Siete días trepidantes – Quedan motivos, tras la sentencia, para el optimismo


MADRID, (OTR/PRESS)

Ahora solo falta, nos vino a decir el que fuera juez instructor de la «causa del siglo», el veredicto de la ciudadanía: cuánto desgaste han sufrido la Justicia y la forma monárquica del Estado con el lance Cristina-Urdangarín. Me cuentan que ya se han puesto en marcha, privada y semipúblicamente, al menos dos grandes encuestas para conocer en profundidad si, en efecto, este desgaste se ha producido y cuánto. Hemos escrito todos tanto, y en ocasiones tan vanamente, acerca de la «sentencia del año», la que condenó a Urdangarín y absolvió penalmente -solo penalmente- a su esposa, la aún infanta, que ya solo cabe hablar de sus posibles consecuencias a medio y largo plazo. ¿Estamos ante un terremoto o se aquieta la tormenta? Apostaría más por lo segundo que por lo primero. Creo que, en todos los contenciosos de fondo que tenemos abiertos, cabe vislumbrar algunos rayos de esperanza: confiemos en que nuevos nubarrones no los oculten otra vez, agostando las briznas de optimismo.
La semana, a mi juicio, ha estado presidida por los titulares en torno a la sentencia del «caso Nóos». Pero no puedo olvidar, en este resumen, otro titular que, como esta sentencia, me induce a confiar en que algunos de nuestros grandes males podrían, si todos mantenemos la cabeza fría y el juicio sensato, tener remedio. Me refiero a la siguiente apertura de un periódico el pasado viernes: «Mas afirma en Madrid que hay alternativa a la independencia». Luego paso a comentar también este importante factor de nuestra actualidad, relacionado igualmente con la estabilidad del Estado y sus instituciones.
Contraviniendo algunas opiniones, sin duda de tanto valor como esta, que he venido leyendo y escuchando, me atrevería de decir que la sentencia, la más traída y llevada, y acaso la menos leída, de nuestra historia reciente, quizá sirva para cimentar la idea de que nuestra Monarquía puede regenerarse. Veremos qué nos dicen, si llegamos a conocerlos en su totalidad, esos sondeos. Y lo mismo podría especular sobre si se va abriendo paso en nuestra opinión pública la sensación de que, al fin y al cabo, la Justicia es, en nuestro país, bastante más sólida de lo que algunos, incluyendo ciertos políticos, se empeñan en proclamar.
Indudablemente, el «juicio Nóos» era necesario; era precisa esta sentencia, a mi poco especializado entender equilibrada, tras un proceso en el que han abundando las trapisondas. ¿Cómo cimentar en los españoles la idea de que la Justicia funciona bien en medio de las trifulcas públicas entre un juez que se siente estrella y que no ha sabido superar el morir de éxito y un fiscal empeñado en «su» verdad, mientras la defensa de la hija y hermana de reyes desvelaba que la acusación, ejercida por un grupo gansteril, se atrevió a exigir dinero a cambio de retirar su demanda, que era la única existente contra la esposa de Urdangarín, al parecer siempre ignorante de las trapisondas de su marido?

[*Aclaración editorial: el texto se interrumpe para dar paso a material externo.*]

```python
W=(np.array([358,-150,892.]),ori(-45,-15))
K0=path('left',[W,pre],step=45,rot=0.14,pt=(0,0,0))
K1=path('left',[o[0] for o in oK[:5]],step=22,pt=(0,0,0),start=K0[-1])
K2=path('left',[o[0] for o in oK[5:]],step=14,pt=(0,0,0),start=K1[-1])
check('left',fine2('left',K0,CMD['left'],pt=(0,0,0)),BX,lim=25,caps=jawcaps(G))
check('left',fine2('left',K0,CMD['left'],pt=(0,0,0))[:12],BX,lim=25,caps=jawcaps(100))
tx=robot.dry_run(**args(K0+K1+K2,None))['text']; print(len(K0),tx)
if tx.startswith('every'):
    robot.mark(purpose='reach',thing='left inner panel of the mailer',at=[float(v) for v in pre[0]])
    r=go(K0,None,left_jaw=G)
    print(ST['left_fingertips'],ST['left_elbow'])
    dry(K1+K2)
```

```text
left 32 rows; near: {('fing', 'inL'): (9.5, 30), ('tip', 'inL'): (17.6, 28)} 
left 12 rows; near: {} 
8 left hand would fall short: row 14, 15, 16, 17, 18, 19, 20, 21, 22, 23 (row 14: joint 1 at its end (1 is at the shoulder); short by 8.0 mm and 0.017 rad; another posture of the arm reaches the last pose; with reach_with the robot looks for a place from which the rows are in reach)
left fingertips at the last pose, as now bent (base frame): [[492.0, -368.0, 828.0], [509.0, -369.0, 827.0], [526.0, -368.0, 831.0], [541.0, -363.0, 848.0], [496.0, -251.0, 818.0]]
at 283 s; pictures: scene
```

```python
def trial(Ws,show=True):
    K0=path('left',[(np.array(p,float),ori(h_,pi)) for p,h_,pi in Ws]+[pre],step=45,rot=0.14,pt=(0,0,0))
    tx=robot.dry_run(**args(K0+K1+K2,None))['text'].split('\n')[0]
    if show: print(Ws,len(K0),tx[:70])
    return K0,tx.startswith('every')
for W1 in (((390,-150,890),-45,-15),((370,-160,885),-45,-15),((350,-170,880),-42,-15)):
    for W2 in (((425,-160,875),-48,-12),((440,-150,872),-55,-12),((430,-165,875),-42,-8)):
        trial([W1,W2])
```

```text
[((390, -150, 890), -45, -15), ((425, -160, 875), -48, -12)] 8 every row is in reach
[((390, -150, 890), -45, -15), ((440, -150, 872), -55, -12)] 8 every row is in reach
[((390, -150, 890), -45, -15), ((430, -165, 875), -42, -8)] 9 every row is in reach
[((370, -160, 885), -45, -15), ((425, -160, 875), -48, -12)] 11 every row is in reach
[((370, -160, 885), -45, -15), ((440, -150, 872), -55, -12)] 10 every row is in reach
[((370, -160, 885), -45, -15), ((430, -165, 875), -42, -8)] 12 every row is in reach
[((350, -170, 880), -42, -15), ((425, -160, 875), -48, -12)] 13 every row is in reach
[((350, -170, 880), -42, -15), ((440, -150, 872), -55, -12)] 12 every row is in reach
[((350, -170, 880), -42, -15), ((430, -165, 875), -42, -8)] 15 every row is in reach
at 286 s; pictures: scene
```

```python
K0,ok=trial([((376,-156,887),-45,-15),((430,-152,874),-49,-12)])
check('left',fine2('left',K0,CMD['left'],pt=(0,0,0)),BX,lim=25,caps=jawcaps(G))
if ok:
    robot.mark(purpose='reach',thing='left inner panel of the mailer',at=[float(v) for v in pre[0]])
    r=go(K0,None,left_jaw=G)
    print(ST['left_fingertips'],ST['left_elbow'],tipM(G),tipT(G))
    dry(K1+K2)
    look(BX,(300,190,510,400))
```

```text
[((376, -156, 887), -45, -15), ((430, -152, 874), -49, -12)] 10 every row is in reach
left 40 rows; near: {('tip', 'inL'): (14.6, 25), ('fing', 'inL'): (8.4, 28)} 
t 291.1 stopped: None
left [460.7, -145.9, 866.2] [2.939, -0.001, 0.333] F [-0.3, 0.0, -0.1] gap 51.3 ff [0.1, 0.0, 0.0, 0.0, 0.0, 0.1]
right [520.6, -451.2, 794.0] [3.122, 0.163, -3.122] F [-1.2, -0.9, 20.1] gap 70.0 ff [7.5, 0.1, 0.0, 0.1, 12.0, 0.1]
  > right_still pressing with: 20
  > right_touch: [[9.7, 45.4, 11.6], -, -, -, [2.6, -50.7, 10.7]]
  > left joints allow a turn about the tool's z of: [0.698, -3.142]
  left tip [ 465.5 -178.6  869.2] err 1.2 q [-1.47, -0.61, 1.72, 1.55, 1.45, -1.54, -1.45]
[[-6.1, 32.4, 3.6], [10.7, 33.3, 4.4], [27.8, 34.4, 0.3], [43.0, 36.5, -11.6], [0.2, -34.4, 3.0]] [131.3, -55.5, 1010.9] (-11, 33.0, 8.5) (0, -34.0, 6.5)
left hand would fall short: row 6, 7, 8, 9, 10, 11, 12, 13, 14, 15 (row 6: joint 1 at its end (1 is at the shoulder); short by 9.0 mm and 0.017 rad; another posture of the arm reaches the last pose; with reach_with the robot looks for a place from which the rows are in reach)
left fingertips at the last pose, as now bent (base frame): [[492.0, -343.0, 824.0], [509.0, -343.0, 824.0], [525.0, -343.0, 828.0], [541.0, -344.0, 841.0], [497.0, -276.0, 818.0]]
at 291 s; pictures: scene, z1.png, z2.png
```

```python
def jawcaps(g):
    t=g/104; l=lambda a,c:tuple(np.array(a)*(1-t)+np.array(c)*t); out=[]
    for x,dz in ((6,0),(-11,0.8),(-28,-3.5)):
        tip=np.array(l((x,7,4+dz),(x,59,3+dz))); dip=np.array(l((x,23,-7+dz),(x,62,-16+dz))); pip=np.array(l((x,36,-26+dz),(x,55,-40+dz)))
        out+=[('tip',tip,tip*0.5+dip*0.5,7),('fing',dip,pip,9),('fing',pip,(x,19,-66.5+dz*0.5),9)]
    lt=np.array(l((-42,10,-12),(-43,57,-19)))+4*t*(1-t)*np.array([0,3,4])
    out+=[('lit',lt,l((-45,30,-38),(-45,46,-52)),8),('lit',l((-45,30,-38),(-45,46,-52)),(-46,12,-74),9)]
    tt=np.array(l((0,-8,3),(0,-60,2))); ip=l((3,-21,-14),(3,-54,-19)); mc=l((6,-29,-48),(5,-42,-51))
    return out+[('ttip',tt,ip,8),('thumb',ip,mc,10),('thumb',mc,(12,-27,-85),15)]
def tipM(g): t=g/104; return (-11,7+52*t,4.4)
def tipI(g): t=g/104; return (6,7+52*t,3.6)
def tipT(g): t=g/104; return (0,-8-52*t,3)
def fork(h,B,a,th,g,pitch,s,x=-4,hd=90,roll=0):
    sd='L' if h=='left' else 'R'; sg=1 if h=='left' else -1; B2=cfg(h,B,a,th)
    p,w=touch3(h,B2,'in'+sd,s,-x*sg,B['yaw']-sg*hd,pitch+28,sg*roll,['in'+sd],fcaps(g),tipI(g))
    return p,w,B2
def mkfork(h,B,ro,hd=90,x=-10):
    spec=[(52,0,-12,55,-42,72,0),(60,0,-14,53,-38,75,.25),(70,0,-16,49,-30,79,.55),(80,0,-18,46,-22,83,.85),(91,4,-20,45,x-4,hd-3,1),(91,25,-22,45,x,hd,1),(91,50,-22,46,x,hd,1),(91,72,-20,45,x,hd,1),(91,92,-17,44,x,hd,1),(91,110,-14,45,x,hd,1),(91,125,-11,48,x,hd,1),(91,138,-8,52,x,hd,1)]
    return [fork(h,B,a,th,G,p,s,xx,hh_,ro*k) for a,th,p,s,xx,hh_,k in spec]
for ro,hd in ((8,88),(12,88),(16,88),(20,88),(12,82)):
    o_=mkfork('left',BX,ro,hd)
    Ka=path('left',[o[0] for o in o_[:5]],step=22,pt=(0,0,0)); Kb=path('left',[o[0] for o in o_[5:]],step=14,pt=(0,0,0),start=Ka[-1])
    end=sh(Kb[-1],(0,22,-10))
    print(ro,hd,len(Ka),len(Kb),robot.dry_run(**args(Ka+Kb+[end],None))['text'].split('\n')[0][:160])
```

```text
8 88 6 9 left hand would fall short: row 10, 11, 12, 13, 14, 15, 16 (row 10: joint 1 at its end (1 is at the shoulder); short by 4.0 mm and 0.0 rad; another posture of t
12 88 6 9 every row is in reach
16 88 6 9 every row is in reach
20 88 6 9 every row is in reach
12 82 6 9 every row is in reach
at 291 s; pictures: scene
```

Quizá, escribía yo en las últimas horas en un periódico digital de reciente aparición y que lleva por mancheta el del histórico «El Debate de hoy», quizá resulte que la sentencia ha venido a poner algunas cosas en su sitio. Se requería más valor para tomar la decisión de no condenar penalmente a la Infanta que para enviarla a prisión, como se enviará sin duda a su esposo, apelaciones al margen. Y, con las excepciones que preveíamos, las reacciones de la clase política en este sentido han sido moderadas, incluso positivas para la causa judicial. En España, aunque demasiado tarde, porque la Justicia bate records de lentitud, quien la hace, la paga. Y paga en su justa medida, sin excepciones, aunque a veces con demasiadas estridencias y, claro, con algunas equivocaciones.
Otro aspecto crucial, me parece, es averiguar cómo sale de este enojoso lance lo que podríamos denominar la «causa monárquica». El hecho de que, poco antes de producirse esta sentencia, se hubiesen filtrado algunas cosas sin duda negativas para la imagen de Juan Carlos I, me hace pensar en que el eterno debate subyacente bajo la piel política del país, Monarquía-República, se estaba avivando de manera no precisamente casual: hay muchos indicios en este sentido. La digna reacción que Felipe VI está sabiendo mostrar ante la conducta de su hermana, que no ha querido, hasta el momento, renunciar a sus derechos dinásticos, juega a favor del Monarca, que sabe que tiene que ganarse el trono día a día y que no puede cometer algunos errores que sí cometió su padre. Y entiendo que también hay otros muchos factores, entre ellos el de la búsqueda nacional de una estabilidad política, al margen de la ejemplaridad del actual jefe del Estado, que inclinan la balanza en favor de la idea ignaciana de que, en tiempos de crisis, no debe hacerse mudanza. Y menos en tema tan capital como el que nos ocupa.
Ya digo: veremos lo que dicen las encuestas, cuando empiecen a publicarse, pero tengo la sensación de que una aplastante mayoría de ciudadanos no quiere embarcarse ahora en aventuras acerca de la forma del Estado. Sobre todo, recordando un año en el que la llamada clase política ha mostrado una inquietante incapacidad para resolver por sí sola, en base a un gran consenso, los problemas que esa misma clase planteó.
Quisiera creer que, con la provisionalidad que todo lo impregna en España, la solvencia de las dos instituciones citadas ha quedado, hasta cierto punto, y con los claroscuros de siempre, consolidada. Ha llegado el momento ver cómo sobrepasan la Justicia, y la propia Jefatura del Estado, otras pruebas, me parece que de mayor envergadura y peligro que la del juicio contra doña Cristina de Borbón y don Iñaki Urdangarían. Hablo, por ejemplo, de la deriva secesionista catalana, a la que Mas, en una comparecencia universitaria, parece encontrar salidas pactadas, consciente como es de la imposibilidad de que una parte de España se segregue de ella. Y claro que las hay, me refiero a las salidas. Ahí está, por ejemplo, el artículo 152 de la Constitución, aplicable a un referéndum tras una reforma consensuada del Estatut.
Pero el desarrollo puntual de esta última idea exigiría, acaso, un nuevo comentario, pues no quisiera sobrepasar los ya excesivos límites de este. Gracias, en todo caso, lector, por su interés hasta aquí. Y mantengamos el optimismo… y los dedos cruzados.